Read More: Say Goodbye to Fine Lines with These Top 5 Tips
Melasma, Dark Spots, or Acne Scars
Glycolic Acid is best for hyperpigmentation problems. Using Glycolic Acid for hyperpigmentation problems that come from sun damage or acne will definitely give you glowing and much more even skin tone as it will effectively exfoliate the upper layers of the skin where these unwanted melanin sit. A study even shows that patients with melasma who were treated with Glycolic Acid peels showed earlier and drastic improvements than those who were not treated.
Read More: Hyperpigmentation: Causes and Treatments
Warts or Keratosis Pilaris (KP)

A good combination of both Glycolic and Salicylic Acid will reduce if not entirely remove benign face growths such as warts and keratosis pilaris. A balanced combo of these chemical peels will help with multi-level skin exfoliation getting rid of stubborn face growths. Glycolic acid will exfoliate the top layers of your skin while salicylic acid will treat the deeper buildup the in the follicles.
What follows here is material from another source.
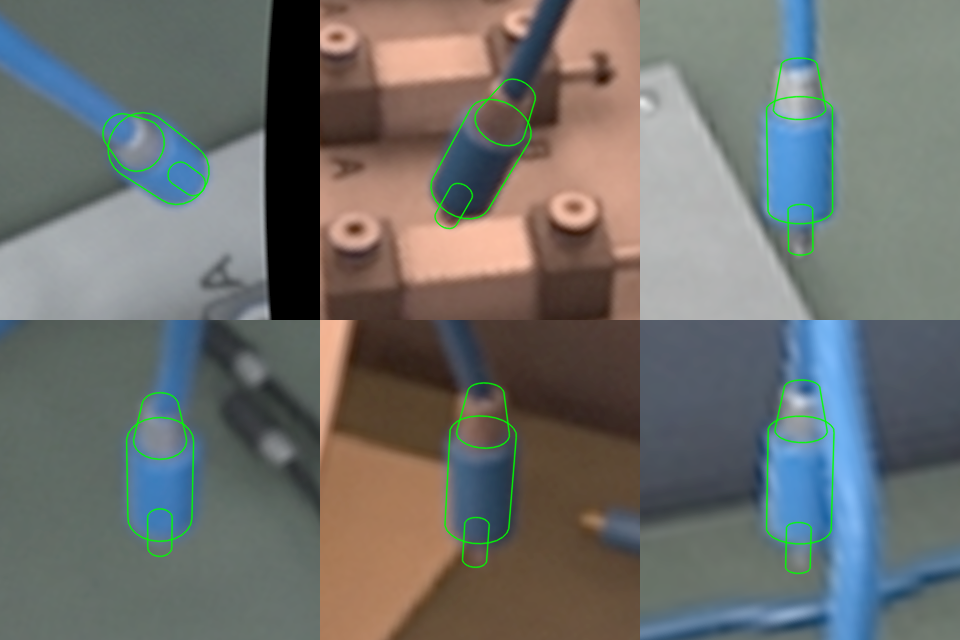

Have you tried Salicylic Acid or Glycolic Acid? Which one is best for your skin? Let us know in the comments below!



2 Responses


August 31, 2018

I have pretty average skin, but, of course with age I have my share of fine lines and wrinkles. I love face masks and Glycolic Acid, I have used for a number of years and have seen great benefits on my face as far as keeping it youthful.
I have never tried a Salicylic Acid, but, I just might do so after reading this blog.

I have been using Yeouth products now for over a year and love them. I notice a difference in my skin. I have always taken care of my skin and Yeouth is one of the best skin line products I have ever used.

I just turned 75 and I am proud of my skin.

Joanne Curtis


August 31, 2018

This is one of the most helpful articles I have read regarding these acid peels. My pores are big and usually clogged, but I also have some age spots and lines around my eyes. I had just the glycolic acid in my cart. But now after reading this I am going to get both products. Thanks for the excellent info!